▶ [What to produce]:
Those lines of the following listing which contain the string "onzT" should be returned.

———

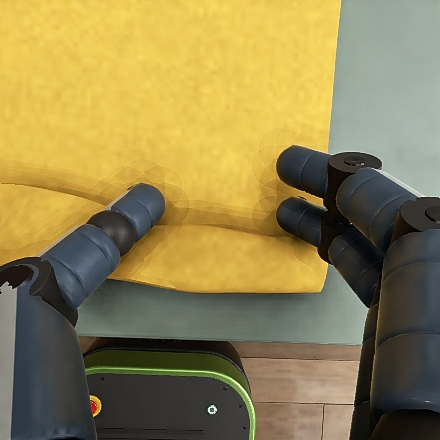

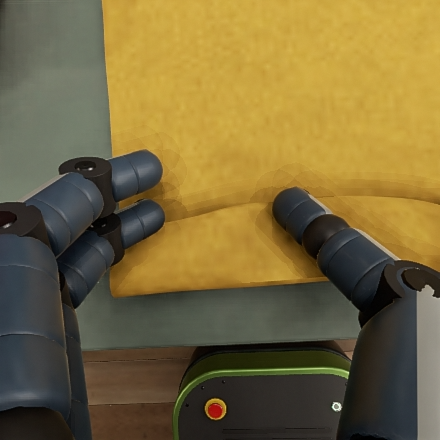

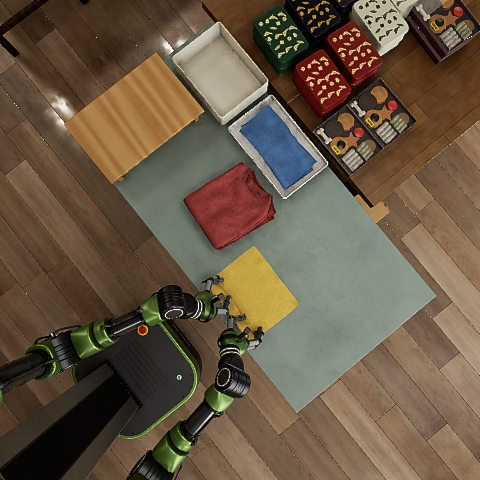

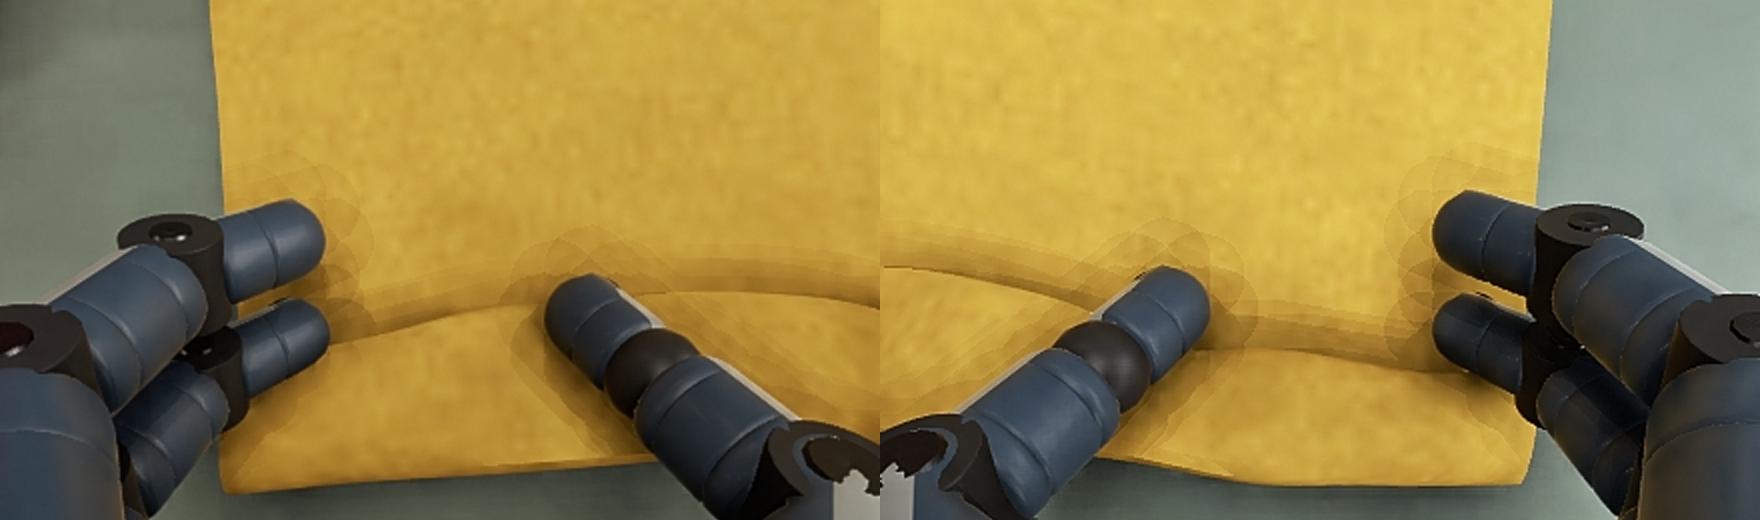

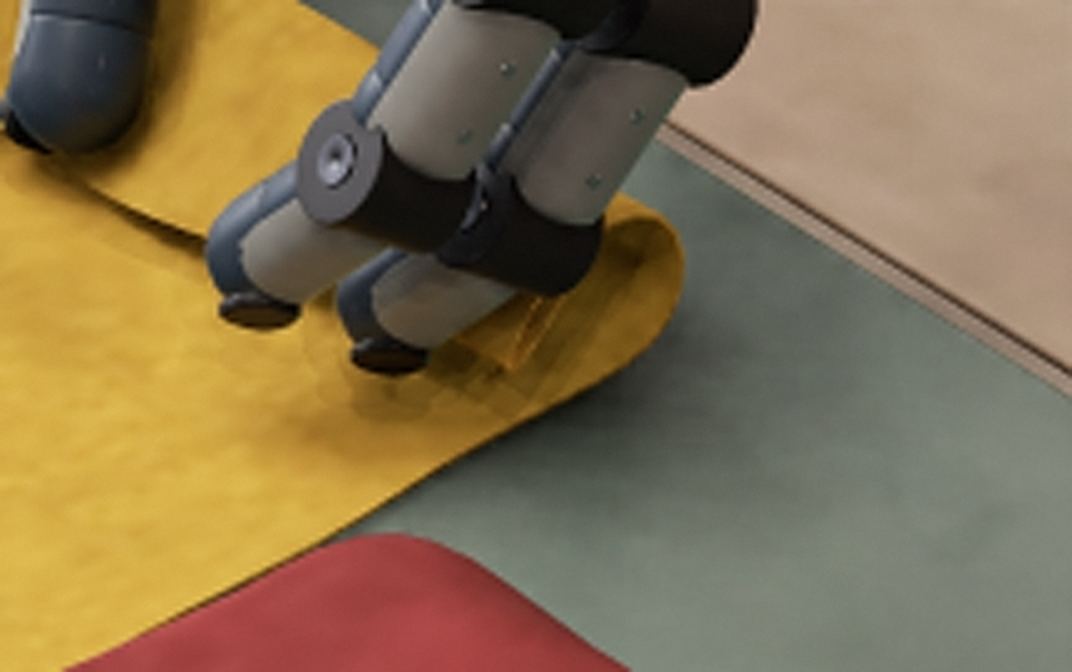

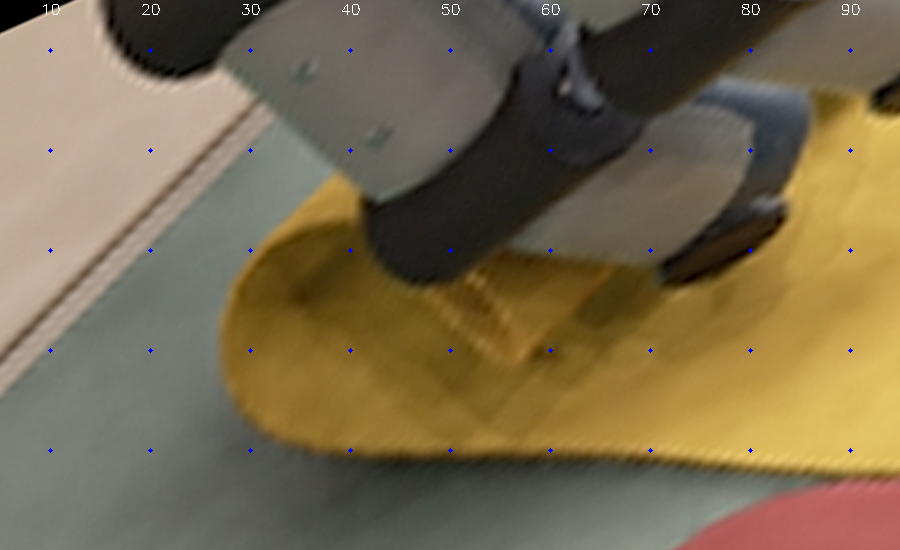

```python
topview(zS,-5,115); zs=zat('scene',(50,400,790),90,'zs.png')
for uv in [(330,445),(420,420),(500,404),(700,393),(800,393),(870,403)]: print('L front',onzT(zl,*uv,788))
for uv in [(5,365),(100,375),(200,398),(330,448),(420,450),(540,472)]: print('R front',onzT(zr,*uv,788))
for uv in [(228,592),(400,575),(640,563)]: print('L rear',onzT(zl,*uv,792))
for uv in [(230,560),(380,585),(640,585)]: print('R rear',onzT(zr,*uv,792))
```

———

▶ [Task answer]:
for uv in [(330,445),(420,420),(500,404),(700,393),(800,393),(870,403)]: print('L front',onzT(zl,*uv,788))
for uv in [(5,365),(100,375),(200,398),(330,448),(420,450),(540,472)]: print('R front',onzT(zr,*uv,788))
for uv in [(228,592),(400,575),(640,563)]: print('L rear',onzT(zl,*uv,792))
for uv in [(230,560),(380,585),(640,585)]: print('R rear',onzT(zr,*uv,792))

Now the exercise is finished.